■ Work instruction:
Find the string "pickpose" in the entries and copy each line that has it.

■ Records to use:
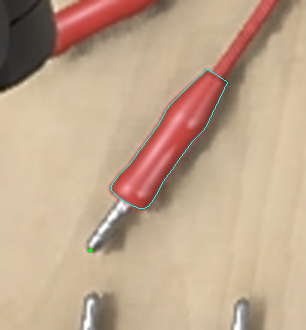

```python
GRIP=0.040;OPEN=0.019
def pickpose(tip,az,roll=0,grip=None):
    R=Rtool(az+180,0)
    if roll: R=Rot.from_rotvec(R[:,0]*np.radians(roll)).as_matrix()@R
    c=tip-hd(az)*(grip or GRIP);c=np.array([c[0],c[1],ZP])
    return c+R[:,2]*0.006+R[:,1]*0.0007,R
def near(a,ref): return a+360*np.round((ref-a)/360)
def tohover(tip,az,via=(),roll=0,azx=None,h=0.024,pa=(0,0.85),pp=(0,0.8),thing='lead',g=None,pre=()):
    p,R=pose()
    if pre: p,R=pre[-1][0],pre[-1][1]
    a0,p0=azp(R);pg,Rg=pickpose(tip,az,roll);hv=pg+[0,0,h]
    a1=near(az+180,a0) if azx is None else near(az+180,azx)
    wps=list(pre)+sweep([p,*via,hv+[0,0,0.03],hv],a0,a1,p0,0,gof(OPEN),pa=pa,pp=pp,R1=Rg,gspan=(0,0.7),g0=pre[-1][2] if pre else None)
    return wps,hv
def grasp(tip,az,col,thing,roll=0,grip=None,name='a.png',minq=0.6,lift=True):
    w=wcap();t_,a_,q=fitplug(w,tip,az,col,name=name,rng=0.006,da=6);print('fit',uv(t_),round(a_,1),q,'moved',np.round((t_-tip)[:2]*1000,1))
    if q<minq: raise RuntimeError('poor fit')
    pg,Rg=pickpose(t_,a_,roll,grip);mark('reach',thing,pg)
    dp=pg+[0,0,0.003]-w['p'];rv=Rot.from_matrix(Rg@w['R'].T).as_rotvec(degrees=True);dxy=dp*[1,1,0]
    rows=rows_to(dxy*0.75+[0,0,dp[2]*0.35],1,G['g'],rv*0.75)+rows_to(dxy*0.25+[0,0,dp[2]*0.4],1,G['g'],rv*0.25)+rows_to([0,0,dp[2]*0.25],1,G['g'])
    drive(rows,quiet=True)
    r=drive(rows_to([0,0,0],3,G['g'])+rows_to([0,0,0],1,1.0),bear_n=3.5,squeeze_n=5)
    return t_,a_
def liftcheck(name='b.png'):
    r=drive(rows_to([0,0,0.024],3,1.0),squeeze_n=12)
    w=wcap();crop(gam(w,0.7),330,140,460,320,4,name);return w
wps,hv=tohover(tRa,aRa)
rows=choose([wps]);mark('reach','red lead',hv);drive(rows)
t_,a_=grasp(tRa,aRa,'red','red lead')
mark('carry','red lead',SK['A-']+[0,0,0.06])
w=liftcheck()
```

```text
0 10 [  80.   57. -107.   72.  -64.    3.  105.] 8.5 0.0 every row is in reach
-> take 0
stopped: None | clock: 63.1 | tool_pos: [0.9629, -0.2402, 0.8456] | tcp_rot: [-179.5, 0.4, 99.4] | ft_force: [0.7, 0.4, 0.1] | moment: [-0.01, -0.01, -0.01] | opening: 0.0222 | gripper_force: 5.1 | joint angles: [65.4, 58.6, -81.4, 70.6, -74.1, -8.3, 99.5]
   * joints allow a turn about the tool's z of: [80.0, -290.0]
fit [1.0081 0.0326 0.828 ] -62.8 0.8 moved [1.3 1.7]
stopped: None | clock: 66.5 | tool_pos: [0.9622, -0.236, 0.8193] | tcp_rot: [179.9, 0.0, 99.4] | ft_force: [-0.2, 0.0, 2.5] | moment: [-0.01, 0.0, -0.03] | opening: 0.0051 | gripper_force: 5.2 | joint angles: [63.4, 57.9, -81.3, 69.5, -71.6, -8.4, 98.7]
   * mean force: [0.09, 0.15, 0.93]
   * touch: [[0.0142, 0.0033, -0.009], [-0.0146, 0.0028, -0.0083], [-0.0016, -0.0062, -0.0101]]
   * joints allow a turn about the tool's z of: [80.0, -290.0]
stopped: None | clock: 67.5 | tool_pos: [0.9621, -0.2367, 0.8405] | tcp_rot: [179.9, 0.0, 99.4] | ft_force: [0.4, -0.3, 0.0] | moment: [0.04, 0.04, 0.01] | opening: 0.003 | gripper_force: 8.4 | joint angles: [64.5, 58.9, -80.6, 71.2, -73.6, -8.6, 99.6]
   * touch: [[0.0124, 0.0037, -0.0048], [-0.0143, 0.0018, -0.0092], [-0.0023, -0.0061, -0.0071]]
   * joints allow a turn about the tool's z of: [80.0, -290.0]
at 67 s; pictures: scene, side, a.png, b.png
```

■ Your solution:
def pickpose(tip,az,roll=0,grip=None):
    a0,p0=azp(R);pg,Rg=pickpose(tip,az,roll);hv=pg+[0,0,h]
    pg,Rg=pickpose(t_,a_,roll,grip);mark('reach',thing,pg)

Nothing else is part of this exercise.